View H-2A Guestworker Program Resources
How does the H-2A Program Work?
In order to hire foreign workers through the H-2A program, employers must obtain a temporary labor certification from the Department of Labor. To do this, employers must demonstrate that the job is of a temporary or seasonal nature; that there are not enough U.S. workers who are “able, willing, qualified and available to perform work at the place and time needed;” and that the wages and working conditions of workers in the United States will not be “adversely affected” by the importation of guest workers. To demonstrate the above factors, employers are required to recruit and hire US workers and to offer certain labor protections required by the program, such as minimum wage requirements and free housing, among others. If the employer obtains a labor certification from the Department of Labor, the employer submits the labor certification along with a petition for a nonimmigrant worker to US Citizenship and Immigration services (USCIS). Once USCIS has approved the employer’s petition for nonimmigrant workers, the prospective workers outside the United States can apply for an H-2A visa with the US Department of State at a US embassy or consulate abroad and to U.S. Customs and Border Protection for admission to the United States in H-2A classification.
► Read the current H-2A regulations
What Protections Are Available?
The H-2A program includes certain long-standing worker protections. In 2008, shortly before leaving office, the Bush administration made drastic changes to the H-2A program, cutting wages and reducing or eliminating other critical worker protections. In 2009, Secretary of Labor Solis issued new regulations, largely restoring the pre-Bush regulations that had been in effect since 1987. The current protections for workers include:
Wages must be at least the higher of: (a) the local “prevailing wage” as determined by DOL and state agencies; (b) the state or federal minimum wage, or (c) the “adverse effect wage rate” (AEWR) the average wage of nonsupervisory field and livestock workers as determined by a USDA survey.

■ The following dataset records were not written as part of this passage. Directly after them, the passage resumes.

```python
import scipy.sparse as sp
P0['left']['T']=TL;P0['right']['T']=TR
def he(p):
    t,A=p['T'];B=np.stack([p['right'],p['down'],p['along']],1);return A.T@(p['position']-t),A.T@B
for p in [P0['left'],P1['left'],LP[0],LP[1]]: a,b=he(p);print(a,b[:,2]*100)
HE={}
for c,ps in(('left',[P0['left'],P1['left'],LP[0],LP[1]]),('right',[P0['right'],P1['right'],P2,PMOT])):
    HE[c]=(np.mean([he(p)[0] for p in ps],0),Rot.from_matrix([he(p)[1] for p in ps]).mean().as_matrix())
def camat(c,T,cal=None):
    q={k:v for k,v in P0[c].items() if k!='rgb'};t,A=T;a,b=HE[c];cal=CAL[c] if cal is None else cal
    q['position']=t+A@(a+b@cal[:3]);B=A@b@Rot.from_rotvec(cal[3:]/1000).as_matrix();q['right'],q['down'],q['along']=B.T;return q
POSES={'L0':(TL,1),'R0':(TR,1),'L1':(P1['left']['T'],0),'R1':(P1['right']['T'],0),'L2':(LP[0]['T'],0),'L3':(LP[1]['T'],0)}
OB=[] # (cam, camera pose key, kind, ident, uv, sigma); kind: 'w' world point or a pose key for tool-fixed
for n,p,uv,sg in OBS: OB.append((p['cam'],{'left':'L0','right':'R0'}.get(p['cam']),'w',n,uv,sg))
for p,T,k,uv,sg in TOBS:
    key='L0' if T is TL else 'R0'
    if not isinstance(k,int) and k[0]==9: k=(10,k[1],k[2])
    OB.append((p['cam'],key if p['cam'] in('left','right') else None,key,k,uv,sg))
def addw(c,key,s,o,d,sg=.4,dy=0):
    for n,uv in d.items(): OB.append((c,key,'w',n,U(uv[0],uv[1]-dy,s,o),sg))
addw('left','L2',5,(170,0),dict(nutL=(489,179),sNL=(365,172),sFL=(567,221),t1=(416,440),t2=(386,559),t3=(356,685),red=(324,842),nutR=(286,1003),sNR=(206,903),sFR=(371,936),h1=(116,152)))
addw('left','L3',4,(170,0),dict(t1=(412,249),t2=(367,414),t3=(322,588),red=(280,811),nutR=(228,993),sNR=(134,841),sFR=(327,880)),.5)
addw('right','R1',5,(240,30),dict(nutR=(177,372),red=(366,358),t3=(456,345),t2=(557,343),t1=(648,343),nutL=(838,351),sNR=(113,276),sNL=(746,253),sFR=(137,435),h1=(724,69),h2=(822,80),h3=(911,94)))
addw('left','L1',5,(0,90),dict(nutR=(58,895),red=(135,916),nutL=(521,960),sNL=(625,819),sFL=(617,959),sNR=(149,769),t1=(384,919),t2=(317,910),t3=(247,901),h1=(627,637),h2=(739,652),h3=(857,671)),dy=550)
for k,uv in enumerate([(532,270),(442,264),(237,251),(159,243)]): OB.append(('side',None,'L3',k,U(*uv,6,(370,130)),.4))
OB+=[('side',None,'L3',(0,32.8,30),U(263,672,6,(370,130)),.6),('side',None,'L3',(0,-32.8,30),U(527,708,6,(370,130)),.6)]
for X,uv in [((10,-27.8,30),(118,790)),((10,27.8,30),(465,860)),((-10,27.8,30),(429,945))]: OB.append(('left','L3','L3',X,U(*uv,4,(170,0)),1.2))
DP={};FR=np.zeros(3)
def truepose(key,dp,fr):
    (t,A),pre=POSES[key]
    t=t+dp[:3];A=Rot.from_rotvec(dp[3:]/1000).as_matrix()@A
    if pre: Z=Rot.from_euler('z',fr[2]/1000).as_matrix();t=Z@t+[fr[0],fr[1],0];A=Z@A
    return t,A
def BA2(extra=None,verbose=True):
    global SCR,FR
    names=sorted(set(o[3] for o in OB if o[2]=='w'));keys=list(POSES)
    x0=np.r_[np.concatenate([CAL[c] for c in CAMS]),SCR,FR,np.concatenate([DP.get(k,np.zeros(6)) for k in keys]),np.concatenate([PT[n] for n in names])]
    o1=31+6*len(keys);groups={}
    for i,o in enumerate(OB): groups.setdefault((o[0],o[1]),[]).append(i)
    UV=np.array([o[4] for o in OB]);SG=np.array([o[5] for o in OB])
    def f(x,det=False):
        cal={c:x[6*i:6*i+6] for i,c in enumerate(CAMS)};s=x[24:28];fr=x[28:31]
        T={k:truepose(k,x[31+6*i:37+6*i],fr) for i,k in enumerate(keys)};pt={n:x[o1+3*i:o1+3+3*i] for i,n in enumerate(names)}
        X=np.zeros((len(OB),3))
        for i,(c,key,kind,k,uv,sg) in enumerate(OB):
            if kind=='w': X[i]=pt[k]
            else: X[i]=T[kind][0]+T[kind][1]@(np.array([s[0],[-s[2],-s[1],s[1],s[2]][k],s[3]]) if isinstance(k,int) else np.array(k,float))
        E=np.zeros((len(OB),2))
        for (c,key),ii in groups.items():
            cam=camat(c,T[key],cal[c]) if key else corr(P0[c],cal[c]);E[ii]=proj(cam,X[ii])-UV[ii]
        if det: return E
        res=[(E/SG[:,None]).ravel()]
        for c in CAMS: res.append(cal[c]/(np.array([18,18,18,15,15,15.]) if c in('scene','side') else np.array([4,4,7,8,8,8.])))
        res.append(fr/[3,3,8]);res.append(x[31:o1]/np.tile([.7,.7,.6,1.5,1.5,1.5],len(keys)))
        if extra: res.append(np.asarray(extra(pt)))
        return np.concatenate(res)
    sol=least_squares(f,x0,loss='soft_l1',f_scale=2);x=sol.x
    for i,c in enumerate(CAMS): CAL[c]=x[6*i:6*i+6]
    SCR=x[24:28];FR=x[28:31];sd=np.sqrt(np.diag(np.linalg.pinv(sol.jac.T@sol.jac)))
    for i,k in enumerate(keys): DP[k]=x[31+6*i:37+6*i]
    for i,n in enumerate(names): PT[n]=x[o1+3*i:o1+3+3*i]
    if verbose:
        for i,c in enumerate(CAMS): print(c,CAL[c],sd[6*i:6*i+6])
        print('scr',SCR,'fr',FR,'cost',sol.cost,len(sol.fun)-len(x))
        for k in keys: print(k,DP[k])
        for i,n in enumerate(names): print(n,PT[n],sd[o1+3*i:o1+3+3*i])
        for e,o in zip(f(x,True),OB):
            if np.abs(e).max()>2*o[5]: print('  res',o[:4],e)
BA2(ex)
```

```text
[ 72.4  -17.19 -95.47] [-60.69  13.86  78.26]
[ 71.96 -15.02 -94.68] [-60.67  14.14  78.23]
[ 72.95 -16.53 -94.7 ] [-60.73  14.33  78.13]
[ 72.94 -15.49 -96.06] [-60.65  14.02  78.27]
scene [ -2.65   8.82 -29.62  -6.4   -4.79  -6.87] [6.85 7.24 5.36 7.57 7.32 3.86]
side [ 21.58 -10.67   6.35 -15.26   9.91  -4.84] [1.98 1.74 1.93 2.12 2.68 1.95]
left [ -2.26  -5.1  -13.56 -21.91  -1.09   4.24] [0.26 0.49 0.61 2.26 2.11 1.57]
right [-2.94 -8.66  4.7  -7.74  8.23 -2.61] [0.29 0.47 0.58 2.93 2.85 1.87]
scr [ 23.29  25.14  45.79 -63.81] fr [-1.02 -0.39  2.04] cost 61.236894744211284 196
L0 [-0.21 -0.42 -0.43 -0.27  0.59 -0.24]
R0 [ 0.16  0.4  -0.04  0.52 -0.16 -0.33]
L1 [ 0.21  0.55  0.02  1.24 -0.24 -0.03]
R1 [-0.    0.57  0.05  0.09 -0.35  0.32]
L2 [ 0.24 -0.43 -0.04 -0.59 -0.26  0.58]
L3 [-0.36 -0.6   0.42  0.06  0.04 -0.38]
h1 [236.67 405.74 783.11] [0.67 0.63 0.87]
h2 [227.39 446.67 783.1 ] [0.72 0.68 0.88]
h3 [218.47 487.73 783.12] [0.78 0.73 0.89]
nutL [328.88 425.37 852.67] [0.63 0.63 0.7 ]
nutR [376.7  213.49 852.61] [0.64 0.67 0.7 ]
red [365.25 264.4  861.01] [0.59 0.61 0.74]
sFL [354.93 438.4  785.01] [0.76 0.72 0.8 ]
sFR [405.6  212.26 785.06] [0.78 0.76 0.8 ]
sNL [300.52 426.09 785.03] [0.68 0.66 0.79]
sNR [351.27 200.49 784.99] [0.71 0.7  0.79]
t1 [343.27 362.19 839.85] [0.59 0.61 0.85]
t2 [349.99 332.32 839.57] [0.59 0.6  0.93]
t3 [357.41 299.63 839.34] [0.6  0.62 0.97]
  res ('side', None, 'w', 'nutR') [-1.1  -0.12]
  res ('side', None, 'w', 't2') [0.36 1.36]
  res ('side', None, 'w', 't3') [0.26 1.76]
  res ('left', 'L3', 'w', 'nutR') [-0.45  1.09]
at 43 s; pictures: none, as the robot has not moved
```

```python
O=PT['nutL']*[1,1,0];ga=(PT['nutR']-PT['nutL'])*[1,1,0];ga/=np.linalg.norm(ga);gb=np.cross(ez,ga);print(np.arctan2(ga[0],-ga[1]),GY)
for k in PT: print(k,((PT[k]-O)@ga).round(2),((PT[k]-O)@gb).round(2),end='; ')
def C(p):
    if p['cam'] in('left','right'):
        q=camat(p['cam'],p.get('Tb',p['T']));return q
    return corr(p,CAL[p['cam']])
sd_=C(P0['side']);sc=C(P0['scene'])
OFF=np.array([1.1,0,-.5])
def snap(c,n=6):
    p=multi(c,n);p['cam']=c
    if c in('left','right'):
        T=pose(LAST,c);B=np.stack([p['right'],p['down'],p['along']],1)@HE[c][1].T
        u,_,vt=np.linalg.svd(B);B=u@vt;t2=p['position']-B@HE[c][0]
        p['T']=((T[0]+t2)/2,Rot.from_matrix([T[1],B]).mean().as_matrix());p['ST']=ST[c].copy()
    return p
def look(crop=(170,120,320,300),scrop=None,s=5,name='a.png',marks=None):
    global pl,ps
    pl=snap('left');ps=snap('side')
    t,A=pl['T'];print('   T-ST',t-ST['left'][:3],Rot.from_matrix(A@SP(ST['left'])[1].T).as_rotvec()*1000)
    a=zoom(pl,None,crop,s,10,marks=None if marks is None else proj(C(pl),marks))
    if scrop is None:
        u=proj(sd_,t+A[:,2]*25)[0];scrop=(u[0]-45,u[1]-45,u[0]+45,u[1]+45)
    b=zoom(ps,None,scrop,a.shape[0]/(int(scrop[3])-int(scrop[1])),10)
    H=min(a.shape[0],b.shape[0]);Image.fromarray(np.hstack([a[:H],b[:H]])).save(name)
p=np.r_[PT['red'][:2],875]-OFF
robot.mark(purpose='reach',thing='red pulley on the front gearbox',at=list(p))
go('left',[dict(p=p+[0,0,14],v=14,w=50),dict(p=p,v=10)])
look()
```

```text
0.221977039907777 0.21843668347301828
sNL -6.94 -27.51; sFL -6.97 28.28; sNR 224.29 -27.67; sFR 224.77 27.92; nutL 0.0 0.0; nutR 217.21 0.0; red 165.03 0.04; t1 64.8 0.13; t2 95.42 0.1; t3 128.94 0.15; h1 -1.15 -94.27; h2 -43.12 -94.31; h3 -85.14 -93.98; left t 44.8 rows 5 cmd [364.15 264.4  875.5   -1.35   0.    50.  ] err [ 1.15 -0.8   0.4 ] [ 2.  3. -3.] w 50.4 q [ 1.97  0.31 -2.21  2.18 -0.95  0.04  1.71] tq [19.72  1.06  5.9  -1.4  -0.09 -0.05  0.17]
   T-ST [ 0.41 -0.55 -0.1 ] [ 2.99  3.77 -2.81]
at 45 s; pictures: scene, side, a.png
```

Recruitment obligations require employers to use the interstate Employment Service system (a joint system of the federal government and state workforce agencies) and private-market methods of recruiting workers, known as “positive recruitment,” to locate U.S. workers.
The “fifty percent rule” is the principal job preference mechanism for U.S. workers. It requires H-2A employers to hire any qualified U.S. worker who applies for work until one-half the season has ended. Due to the nature of seasonal work, many farmworkers arrive after the first day of the season, and many farms do not need their full labor force until later in the season.

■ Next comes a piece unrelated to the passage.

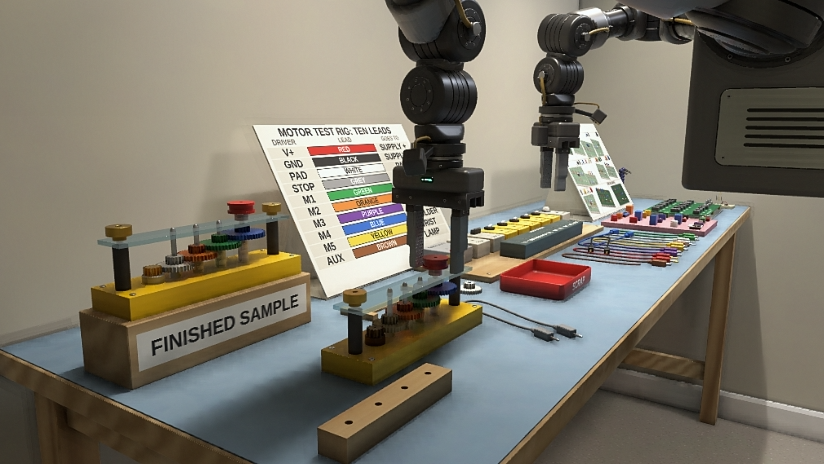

The three-fourths minimum work guarantee requires that employers provide recruited workers with employment opportunities for at least three-quarters of the number of hours in the job offer or pay for any shortfall (with exceptions for Acts of God). This provision protects against over-recruitment designed to drive down wages and assures migrants who travel long-distances that the job will be worth the trip.
Workers who complete half the season at an H-2A program employer must be reimbursed for the transportation and subsistence costs associated with traveling to the place of employment. Those who complete the full season must be paid for their transportation costs of returning home.
H-2A employers must provide housing for their workers at no cost to the worker. The housing must meet federal and state safety standards.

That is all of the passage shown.